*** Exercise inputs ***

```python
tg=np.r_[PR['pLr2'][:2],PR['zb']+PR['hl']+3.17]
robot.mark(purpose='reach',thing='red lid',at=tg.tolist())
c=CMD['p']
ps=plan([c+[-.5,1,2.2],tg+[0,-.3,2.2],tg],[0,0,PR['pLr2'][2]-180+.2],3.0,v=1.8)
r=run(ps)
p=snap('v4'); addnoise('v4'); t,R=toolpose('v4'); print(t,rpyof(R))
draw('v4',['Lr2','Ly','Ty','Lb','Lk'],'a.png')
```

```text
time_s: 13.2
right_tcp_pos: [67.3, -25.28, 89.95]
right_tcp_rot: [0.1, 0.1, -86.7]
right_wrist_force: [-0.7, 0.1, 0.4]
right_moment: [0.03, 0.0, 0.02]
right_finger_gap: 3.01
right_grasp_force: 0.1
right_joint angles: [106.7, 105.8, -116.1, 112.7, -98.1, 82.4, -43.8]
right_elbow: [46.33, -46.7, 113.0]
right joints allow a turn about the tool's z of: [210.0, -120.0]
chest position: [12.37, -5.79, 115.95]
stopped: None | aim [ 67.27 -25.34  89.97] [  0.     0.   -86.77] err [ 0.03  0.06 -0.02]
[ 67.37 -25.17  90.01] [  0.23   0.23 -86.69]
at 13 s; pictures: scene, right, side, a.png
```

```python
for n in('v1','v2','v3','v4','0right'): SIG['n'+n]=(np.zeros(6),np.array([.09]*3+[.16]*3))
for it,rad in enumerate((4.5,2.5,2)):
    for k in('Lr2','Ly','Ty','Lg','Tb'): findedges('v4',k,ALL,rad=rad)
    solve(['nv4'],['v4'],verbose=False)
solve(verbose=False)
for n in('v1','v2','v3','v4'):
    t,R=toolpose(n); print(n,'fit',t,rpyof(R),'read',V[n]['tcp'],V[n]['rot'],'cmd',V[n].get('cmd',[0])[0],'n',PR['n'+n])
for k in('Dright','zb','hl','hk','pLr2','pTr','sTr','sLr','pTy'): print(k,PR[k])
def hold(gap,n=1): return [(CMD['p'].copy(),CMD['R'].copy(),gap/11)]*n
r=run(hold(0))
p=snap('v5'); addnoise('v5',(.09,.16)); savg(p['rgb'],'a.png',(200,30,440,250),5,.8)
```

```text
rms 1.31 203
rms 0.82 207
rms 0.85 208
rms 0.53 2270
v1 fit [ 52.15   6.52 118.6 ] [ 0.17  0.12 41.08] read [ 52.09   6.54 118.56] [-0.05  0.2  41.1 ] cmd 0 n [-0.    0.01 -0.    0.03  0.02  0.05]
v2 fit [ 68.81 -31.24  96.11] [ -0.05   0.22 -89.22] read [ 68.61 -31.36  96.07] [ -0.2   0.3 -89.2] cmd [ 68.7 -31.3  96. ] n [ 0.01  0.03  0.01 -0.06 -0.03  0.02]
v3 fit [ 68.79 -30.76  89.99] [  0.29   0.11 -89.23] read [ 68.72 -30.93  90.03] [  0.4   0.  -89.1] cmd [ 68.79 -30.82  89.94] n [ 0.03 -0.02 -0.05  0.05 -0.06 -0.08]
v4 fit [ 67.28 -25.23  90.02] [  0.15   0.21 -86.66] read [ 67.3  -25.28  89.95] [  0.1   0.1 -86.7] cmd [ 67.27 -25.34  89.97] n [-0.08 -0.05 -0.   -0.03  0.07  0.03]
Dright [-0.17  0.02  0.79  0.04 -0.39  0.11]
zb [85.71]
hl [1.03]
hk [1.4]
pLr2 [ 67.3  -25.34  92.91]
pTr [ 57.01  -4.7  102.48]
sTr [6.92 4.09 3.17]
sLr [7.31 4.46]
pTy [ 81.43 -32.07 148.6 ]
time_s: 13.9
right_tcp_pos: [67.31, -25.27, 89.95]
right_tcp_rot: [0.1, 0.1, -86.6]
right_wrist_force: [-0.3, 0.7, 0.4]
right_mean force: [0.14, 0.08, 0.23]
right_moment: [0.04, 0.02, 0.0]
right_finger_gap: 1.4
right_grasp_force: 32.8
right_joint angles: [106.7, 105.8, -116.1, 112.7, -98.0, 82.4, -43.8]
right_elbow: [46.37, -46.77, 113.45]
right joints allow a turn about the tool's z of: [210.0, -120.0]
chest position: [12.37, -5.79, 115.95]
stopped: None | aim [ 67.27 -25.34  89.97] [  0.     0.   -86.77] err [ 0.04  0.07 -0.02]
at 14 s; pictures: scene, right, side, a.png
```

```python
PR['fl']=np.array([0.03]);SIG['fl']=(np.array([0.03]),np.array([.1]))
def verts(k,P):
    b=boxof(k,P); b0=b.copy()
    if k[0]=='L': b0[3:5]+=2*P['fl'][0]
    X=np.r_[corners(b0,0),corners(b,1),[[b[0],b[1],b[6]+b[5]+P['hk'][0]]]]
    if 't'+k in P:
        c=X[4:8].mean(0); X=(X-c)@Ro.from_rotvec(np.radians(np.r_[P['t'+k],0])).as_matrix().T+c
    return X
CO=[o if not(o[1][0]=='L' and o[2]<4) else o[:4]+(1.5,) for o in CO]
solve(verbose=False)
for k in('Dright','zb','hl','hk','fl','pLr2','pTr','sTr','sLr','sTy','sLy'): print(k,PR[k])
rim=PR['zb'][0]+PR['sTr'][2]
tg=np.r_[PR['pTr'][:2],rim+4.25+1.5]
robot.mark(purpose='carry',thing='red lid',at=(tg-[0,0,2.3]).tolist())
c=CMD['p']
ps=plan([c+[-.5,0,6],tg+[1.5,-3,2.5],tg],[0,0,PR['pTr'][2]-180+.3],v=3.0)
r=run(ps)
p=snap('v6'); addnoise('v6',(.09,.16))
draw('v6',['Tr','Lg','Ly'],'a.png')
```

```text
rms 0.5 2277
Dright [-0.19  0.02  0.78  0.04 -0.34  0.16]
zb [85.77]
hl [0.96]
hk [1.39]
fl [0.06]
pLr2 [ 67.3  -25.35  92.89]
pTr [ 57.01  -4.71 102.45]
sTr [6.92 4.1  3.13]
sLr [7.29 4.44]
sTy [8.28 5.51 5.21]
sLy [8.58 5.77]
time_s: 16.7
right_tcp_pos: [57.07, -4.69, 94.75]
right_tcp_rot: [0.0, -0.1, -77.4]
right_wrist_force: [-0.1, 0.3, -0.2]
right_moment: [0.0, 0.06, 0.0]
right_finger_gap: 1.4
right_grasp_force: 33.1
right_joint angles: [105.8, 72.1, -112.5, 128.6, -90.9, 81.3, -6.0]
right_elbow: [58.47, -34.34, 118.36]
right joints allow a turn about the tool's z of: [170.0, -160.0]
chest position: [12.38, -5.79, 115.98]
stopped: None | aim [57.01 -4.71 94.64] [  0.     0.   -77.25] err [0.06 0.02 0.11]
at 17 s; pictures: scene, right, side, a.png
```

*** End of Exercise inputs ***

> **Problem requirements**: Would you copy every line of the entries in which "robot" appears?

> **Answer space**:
robot.mark(purpose='reach',thing='red lid',at=tg.tolist())
robot.mark(purpose='carry',thing='red lid',at=(tg-[0,0,2.3]).tolist())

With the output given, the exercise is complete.